My postdoctoral contract is being extended another 7 months, which seems like good news. Coz that lets me stay here in the same lab for some time while I look for a new postdoctoral job. I am grateful that at least I have this job, while some of my friends are yet to find one because of funding issues or have had to leave one because of visa issues. So far, I face neither. I accepted the offer and then I found out that the salary I was being offered was less than even the minimum stated by the NIH. And that, when I was eligible for more than the minimum because at the start of my reappointment, I will have 2 years of experience. But no, I am being offered less than the minimum given to someone with 0 years of postdoctoral experience.
I hate this systemic exploitation. I know I don’t have another job lined up right now. But, this only motivates me to leave this place sooner. How can someone be given so little when so much is demanded from them?

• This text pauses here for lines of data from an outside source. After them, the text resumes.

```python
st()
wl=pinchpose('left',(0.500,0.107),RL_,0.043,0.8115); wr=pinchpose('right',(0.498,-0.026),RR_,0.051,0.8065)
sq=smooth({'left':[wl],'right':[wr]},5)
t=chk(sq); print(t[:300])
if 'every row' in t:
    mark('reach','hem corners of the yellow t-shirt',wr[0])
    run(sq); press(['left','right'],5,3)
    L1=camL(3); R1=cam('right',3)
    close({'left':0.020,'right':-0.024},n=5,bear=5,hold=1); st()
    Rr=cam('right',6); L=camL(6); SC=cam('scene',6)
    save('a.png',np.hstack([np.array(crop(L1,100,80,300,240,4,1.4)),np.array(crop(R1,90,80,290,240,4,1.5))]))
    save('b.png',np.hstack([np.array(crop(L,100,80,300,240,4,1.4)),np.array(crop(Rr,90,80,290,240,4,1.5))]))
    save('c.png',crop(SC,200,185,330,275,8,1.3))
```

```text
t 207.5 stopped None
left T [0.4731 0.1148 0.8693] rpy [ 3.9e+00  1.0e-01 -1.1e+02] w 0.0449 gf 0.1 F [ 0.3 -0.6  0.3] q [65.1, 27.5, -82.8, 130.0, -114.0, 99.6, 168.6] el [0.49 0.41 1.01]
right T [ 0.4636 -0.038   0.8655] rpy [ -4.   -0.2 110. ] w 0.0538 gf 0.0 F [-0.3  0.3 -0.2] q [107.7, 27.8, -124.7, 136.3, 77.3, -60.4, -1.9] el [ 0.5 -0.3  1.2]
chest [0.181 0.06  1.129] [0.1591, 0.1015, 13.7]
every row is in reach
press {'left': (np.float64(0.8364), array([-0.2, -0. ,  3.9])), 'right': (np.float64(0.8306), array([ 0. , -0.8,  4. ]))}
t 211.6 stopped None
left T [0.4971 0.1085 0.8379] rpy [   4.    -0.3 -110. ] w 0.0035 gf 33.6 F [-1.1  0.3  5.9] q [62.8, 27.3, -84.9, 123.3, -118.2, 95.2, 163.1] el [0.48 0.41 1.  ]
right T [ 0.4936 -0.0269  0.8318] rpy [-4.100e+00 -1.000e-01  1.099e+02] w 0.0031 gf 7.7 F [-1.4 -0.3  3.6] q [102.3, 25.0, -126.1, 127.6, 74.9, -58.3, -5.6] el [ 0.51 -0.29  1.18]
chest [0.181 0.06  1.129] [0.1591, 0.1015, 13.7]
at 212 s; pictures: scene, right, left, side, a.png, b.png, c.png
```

Sometimes I think why I even did a PhD when I don’t even get valued for it! I do love research, but hey, if your boss does not even acknowledge your years of experience, then it is sheer disrespect to yourself. Postdocs are the rare breed that are at that stage in their lives when they want to have a stable life. But, we are over-worked and underpaid to the extent that we have no personal life left and are working even on weekends. I want to move out of this misery. I want to be free, free to work with people who value my contribution, free to have a life and free to be stable and live my life the way I want with no guilt hovering over me when I don’t work in weekends.
My personal goals would then be to:
- Get a new job with better pay where I am valued.
- Find out all the J visa loopholes and rules and regulations and get the waiver in a timely manner.
- Explore options in industry.
- Finally settle down with my boyfriend and stop this horrible long-distance that we’ve been having for almost 3 years now.